KGRG-FM
- Auburn, Washington; United States;
- Broadcast area: SW King County/Tacoma
- Frequencies: 89.9 MHz FM (HD Radio)
- Branding: The All-New KGRG-FM

Programming
- Format: facility silent, currently streaming Modern AC/Top 40

Ownership
- Owner: Green River College
- Sister stations: KGRG

History
- Former call signs: KGRG
- Call sign meaning: Green River Gators

Technical information
- Facility ID: 25168
- Class: A
- ERP: 250 watts
- HAAT: 112 meters (367 ft)
- Transmitter coordinates: 47°15′23″N 122°13′07″W﻿ / ﻿47.25639°N 122.21861°W

Links
- Webcast: KGRG-FM webcast
- Website: KGRG Web Page

= KGRG-FM =

Radio station in Auburn, Washington

KGRG-FM (89.9 FM) is a radio station in Auburn, Washington owned by Green River College. The station broadcasts over the air at 89.9 MHz and as well as online. The station also broadcasts in HD.

KGRG-FM broadcasts GRCC and local high school playoff athletic events live.

The station antenna is located within the dense residential neighborhood of Lakeland Hills in Auburn, Washington near the intersection of Panorama Drive and Hazel Ave, near the King/Pierce County border. The digital power of the HD radio signal was increased by 4 times in April 2011.

KGRG-FM was chosen to be one of the first college radio stations to be available on iHeartRadio's College section and became #1 in their first month on the site.

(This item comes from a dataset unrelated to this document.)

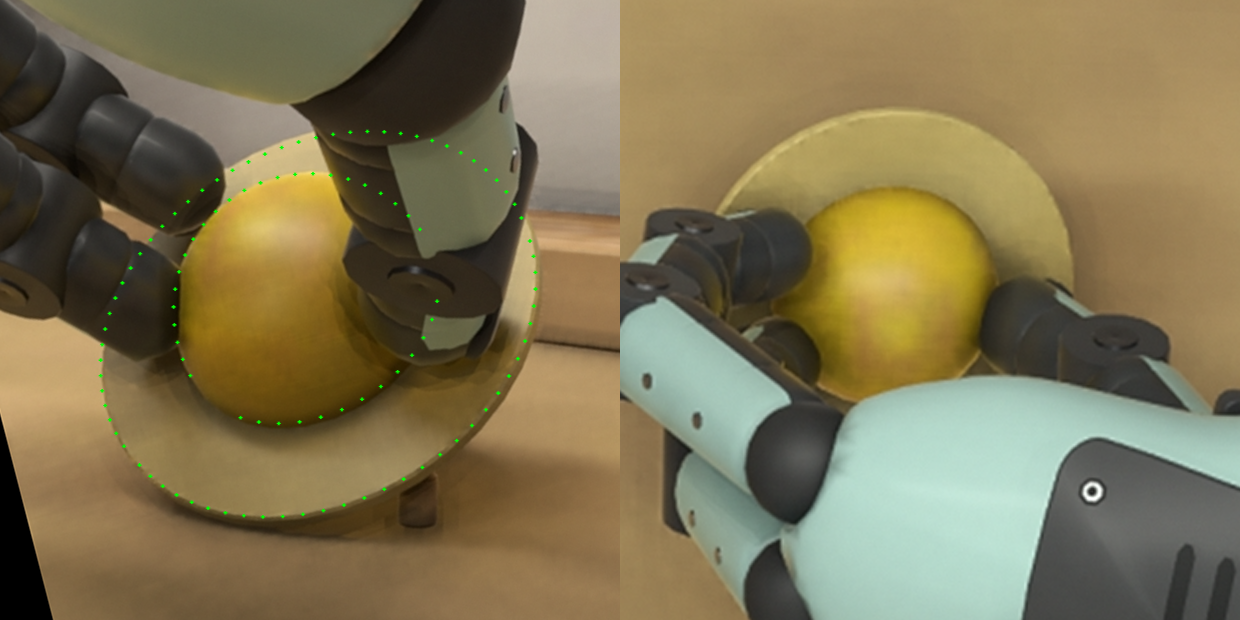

During November 2023, the station switched to a Modern AC-leaning Top 40 presentation, moving much of the alternative music onto the HD-2 signal and KGRG (AM).

During June 2024, KGRG-FM went silent due to "...the loss of the transmitting antenna, and other technical problems". The filing with the FCC requested a six-month authorization to stop over the air broadcasts. The stations can still be streamed online.